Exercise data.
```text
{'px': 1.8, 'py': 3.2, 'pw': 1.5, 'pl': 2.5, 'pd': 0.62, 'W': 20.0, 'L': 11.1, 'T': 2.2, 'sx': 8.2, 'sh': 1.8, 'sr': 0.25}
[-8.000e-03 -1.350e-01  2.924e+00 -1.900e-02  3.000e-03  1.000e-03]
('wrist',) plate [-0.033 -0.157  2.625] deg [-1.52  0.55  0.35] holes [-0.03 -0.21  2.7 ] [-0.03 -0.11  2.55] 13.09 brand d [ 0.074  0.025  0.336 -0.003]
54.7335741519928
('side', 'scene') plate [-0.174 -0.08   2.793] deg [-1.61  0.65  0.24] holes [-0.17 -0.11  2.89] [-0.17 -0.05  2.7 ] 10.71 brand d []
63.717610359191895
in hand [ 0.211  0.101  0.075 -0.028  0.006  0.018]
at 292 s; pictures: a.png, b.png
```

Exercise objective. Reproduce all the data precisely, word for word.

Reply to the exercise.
```text
{'px': 1.8, 'py': 3.2, 'pw': 1.5, 'pl': 2.5, 'pd': 0.62, 'W': 20.0, 'L': 11.1, 'T': 2.2, 'sx': 8.2, 'sh': 1.8, 'sr': 0.25}
[-8.000e-03 -1.350e-01  2.924e+00 -1.900e-02  3.000e-03  1.000e-03]
('wrist',) plate [-0.033 -0.157  2.625] deg [-1.52  0.55  0.35] holes [-0.03 -0.21  2.7 ] [-0.03 -0.11  2.55] 13.09 brand d [ 0.074  0.025  0.336 -0.003]
54.7335741519928
('side', 'scene') plate [-0.174 -0.08   2.793] deg [-1.61  0.65  0.24] holes [-0.17 -0.11  2.89] [-0.17 -0.05  2.7 ] 10.71 brand d []
63.717610359191895
in hand [ 0.211  0.101  0.075 -0.028  0.006  0.018]
at 292 s; pictures: a.png, b.png
```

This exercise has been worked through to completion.